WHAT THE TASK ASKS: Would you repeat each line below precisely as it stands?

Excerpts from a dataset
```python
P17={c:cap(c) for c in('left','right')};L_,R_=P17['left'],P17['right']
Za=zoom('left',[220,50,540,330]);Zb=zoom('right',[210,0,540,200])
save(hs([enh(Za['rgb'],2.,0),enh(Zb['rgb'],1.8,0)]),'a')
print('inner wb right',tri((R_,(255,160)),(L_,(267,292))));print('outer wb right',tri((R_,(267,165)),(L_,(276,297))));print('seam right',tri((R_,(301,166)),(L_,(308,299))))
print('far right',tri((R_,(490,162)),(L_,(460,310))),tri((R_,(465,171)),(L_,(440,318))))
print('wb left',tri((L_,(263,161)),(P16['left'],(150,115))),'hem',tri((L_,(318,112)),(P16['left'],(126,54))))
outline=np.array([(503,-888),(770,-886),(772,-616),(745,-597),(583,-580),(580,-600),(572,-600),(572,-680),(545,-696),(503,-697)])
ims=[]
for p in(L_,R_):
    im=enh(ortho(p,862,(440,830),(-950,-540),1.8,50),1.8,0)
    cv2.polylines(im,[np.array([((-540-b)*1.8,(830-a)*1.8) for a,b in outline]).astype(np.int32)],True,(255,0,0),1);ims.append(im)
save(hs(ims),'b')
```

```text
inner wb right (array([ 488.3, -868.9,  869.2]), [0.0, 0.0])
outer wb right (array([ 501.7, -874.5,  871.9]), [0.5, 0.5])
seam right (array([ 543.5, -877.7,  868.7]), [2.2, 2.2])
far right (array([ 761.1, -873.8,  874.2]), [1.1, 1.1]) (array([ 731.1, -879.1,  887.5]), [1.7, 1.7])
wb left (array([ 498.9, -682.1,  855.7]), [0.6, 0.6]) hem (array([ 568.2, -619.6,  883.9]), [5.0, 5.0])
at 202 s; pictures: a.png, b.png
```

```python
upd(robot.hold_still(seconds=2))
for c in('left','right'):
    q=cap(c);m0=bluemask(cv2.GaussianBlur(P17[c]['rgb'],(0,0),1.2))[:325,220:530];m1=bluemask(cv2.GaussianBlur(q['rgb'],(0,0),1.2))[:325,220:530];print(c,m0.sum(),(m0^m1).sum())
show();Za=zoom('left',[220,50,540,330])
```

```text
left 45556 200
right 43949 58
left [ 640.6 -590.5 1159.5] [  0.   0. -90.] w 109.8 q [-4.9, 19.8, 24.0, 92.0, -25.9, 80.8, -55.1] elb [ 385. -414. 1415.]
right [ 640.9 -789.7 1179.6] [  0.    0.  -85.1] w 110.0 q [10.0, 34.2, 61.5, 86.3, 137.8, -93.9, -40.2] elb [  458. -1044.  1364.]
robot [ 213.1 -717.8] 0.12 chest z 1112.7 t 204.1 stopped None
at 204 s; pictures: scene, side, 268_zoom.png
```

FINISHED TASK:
```python
P17={c:cap(c) for c in('left','right')};L_,R_=P17['left'],P17['right']
Za=zoom('left',[220,50,540,330]);Zb=zoom('right',[210,0,540,200])
save(hs([enh(Za['rgb'],2.,0),enh(Zb['rgb'],1.8,0)]),'a')
print('inner wb right',tri((R_,(255,160)),(L_,(267,292))));print('outer wb right',tri((R_,(267,165)),(L_,(276,297))));print('seam right',tri((R_,(301,166)),(L_,(308,299))))
print('far right',tri((R_,(490,162)),(L_,(460,310))),tri((R_,(465,171)),(L_,(440,318))))
print('wb left',tri((L_,(263,161)),(P16['left'],(150,115))),'hem',tri((L_,(318,112)),(P16['left'],(126,54))))
outline=np.array([(503,-888),(770,-886),(772,-616),(745,-597),(583,-580),(580,-600),(572,-600),(572,-680),(545,-696),(503,-697)])
ims=[]
for p in(L_,R_):
    im=enh(ortho(p,862,(440,830),(-950,-540),1.8,50),1.8,0)
    cv2.polylines(im,[np.array([((-540-b)*1.8,(830-a)*1.8) for a,b in outline]).astype(np.int32)],True,(255,0,0),1);ims.append(im)
save(hs(ims),'b')
```

```text
inner wb right (array([ 488.3, -868.9,  869.2]), [0.0, 0.0])
outer wb right (array([ 501.7, -874.5,  871.9]), [0.5, 0.5])
seam right (array([ 543.5, -877.7,  868.7]), [2.2, 2.2])
far right (array([ 761.1, -873.8,  874.2]), [1.1, 1.1]) (array([ 731.1, -879.1,  887.5]), [1.7, 1.7])
wb left (array([ 498.9, -682.1,  855.7]), [0.6, 0.6]) hem (array([ 568.2, -619.6,  883.9]), [5.0, 5.0])
at 202 s; pictures: a.png, b.png
```

```python
upd(robot.hold_still(seconds=2))
for c in('left','right'):
    q=cap(c);m0=bluemask(cv2.GaussianBlur(P17[c]['rgb'],(0,0),1.2))[:325,220:530];m1=bluemask(cv2.GaussianBlur(q['rgb'],(0,0),1.2))[:325,220:530];print(c,m0.sum(),(m0^m1).sum())
show();Za=zoom('left',[220,50,540,330])
```

```text
left 45556 200
right 43949 58
left [ 640.6 -590.5 1159.5] [  0.   0. -90.] w 109.8 q [-4.9, 19.8, 24.0, 92.0, -25.9, 80.8, -55.1] elb [ 385. -414. 1415.]
right [ 640.9 -789.7 1179.6] [  0.    0.  -85.1] w 110.0 q [10.0, 34.2, 61.5, 86.3, 137.8, -93.9, -40.2] elb [  458. -1044.  1364.]
robot [ 213.1 -717.8] 0.12 chest z 1112.7 t 204.1 stopped None
at 204 s; pictures: scene, side, 268_zoom.png
```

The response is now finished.